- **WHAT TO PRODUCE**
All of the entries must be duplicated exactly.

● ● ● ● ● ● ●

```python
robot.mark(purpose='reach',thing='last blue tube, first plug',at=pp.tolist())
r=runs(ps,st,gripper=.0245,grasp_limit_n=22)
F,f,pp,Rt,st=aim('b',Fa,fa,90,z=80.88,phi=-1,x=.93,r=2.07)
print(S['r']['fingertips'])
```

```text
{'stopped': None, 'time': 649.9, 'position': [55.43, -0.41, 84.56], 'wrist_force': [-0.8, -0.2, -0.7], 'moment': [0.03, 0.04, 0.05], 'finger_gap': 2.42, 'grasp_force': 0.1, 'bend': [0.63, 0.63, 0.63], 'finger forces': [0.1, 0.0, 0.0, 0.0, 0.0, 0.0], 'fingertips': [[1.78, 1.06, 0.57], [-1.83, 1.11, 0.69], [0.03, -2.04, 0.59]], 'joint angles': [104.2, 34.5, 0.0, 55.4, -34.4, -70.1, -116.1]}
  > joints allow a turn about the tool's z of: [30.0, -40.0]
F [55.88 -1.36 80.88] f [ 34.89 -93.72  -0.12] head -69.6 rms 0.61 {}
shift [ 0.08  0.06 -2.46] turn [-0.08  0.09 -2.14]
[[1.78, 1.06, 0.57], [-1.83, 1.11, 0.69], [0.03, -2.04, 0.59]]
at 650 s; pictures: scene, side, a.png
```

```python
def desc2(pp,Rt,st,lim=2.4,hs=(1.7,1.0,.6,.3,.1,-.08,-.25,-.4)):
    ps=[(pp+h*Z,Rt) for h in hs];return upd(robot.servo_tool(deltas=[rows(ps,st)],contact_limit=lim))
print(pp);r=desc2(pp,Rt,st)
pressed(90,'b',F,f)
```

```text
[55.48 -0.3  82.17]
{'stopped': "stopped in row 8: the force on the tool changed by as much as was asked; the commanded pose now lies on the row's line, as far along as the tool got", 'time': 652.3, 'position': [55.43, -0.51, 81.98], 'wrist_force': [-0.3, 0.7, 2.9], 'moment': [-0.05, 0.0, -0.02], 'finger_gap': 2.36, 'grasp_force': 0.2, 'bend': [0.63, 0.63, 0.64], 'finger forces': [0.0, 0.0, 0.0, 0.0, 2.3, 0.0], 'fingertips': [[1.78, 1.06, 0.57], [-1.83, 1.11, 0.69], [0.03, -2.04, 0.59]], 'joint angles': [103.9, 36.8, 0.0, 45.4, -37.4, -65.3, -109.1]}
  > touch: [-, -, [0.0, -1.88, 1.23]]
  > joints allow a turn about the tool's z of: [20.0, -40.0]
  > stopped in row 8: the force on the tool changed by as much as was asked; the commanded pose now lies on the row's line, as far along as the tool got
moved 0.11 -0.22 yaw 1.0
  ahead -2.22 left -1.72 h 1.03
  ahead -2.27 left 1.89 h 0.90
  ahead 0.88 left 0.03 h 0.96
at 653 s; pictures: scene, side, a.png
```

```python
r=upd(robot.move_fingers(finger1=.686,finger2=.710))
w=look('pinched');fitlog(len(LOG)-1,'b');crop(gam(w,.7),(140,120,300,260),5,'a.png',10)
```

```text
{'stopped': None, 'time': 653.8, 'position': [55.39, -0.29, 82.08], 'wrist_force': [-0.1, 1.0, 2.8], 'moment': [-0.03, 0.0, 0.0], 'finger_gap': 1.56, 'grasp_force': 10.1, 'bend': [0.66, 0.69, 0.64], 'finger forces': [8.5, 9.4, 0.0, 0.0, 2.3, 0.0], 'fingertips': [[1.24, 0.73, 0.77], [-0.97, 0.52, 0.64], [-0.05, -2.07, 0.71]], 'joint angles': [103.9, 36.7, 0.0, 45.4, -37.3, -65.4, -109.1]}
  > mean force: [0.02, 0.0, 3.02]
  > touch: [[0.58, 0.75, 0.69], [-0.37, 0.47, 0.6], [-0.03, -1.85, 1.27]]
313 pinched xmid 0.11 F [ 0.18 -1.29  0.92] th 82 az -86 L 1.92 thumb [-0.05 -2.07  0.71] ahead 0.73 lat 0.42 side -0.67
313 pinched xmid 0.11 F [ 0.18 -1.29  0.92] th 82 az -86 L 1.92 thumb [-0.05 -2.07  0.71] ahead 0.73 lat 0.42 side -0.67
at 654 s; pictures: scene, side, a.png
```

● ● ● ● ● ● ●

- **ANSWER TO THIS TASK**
```python
robot.mark(purpose='reach',thing='last blue tube, first plug',at=pp.tolist())
r=runs(ps,st,gripper=.0245,grasp_limit_n=22)
F,f,pp,Rt,st=aim('b',Fa,fa,90,z=80.88,phi=-1,x=.93,r=2.07)
print(S['r']['fingertips'])
```

```text
{'stopped': None, 'time': 649.9, 'position': [55.43, -0.41, 84.56], 'wrist_force': [-0.8, -0.2, -0.7], 'moment': [0.03, 0.04, 0.05], 'finger_gap': 2.42, 'grasp_force': 0.1, 'bend': [0.63, 0.63, 0.63], 'finger forces': [0.1, 0.0, 0.0, 0.0, 0.0, 0.0], 'fingertips': [[1.78, 1.06, 0.57], [-1.83, 1.11, 0.69], [0.03, -2.04, 0.59]], 'joint angles': [104.2, 34.5, 0.0, 55.4, -34.4, -70.1, -116.1]}
  > joints allow a turn about the tool's z of: [30.0, -40.0]
F [55.88 -1.36 80.88] f [ 34.89 -93.72  -0.12] head -69.6 rms 0.61 {}
shift [ 0.08  0.06 -2.46] turn [-0.08  0.09 -2.14]
[[1.78, 1.06, 0.57], [-1.83, 1.11, 0.69], [0.03, -2.04, 0.59]]
at 650 s; pictures: scene, side, a.png
```

```python
def desc2(pp,Rt,st,lim=2.4,hs=(1.7,1.0,.6,.3,.1,-.08,-.25,-.4)):
    ps=[(pp+h*Z,Rt) for h in hs];return upd(robot.servo_tool(deltas=[rows(ps,st)],contact_limit=lim))
print(pp);r=desc2(pp,Rt,st)
pressed(90,'b',F,f)
```

```text
[55.48 -0.3  82.17]
{'stopped': "stopped in row 8: the force on the tool changed by as much as was asked; the commanded pose now lies on the row's line, as far along as the tool got", 'time': 652.3, 'position': [55.43, -0.51, 81.98], 'wrist_force': [-0.3, 0.7, 2.9], 'moment': [-0.05, 0.0, -0.02], 'finger_gap': 2.36, 'grasp_force': 0.2, 'bend': [0.63, 0.63, 0.64], 'finger forces': [0.0, 0.0, 0.0, 0.0, 2.3, 0.0], 'fingertips': [[1.78, 1.06, 0.57], [-1.83, 1.11, 0.69], [0.03, -2.04, 0.59]], 'joint angles': [103.9, 36.8, 0.0, 45.4, -37.4, -65.3, -109.1]}
  > touch: [-, -, [0.0, -1.88, 1.23]]
  > joints allow a turn about the tool's z of: [20.0, -40.0]
  > stopped in row 8: the force on the tool changed by as much as was asked; the commanded pose now lies on the row's line, as far along as the tool got
moved 0.11 -0.22 yaw 1.0
  ahead -2.22 left -1.72 h 1.03
  ahead -2.27 left 1.89 h 0.90
  ahead 0.88 left 0.03 h 0.96
at 653 s; pictures: scene, side, a.png
```

```python
r=upd(robot.move_fingers(finger1=.686,finger2=.710))
w=look('pinched');fitlog(len(LOG)-1,'b');crop(gam(w,.7),(140,120,300,260),5,'a.png',10)
```

```text
{'stopped': None, 'time': 653.8, 'position': [55.39, -0.29, 82.08], 'wrist_force': [-0.1, 1.0, 2.8], 'moment': [-0.03, 0.0, 0.0], 'finger_gap': 1.56, 'grasp_force': 10.1, 'bend': [0.66, 0.69, 0.64], 'finger forces': [8.5, 9.4, 0.0, 0.0, 2.3, 0.0], 'fingertips': [[1.24, 0.73, 0.77], [-0.97, 0.52, 0.64], [-0.05, -2.07, 0.71]], 'joint angles': [103.9, 36.7, 0.0, 45.4, -37.3, -65.4, -109.1]}
  > mean force: [0.02, 0.0, 3.02]
  > touch: [[0.58, 0.75, 0.69], [-0.37, 0.47, 0.6], [-0.03, -1.85, 1.27]]
313 pinched xmid 0.11 F [ 0.18 -1.29  0.92] th 82 az -86 L 1.92 thumb [-0.05 -2.07  0.71] ahead 0.73 lat 0.42 side -0.67
313 pinched xmid 0.11 F [ 0.18 -1.29  0.92] th 82 az -86 L 1.92 thumb [-0.05 -2.07  0.71] ahead 0.73 lat 0.42 side -0.67
at 654 s; pictures: scene, side, a.png
```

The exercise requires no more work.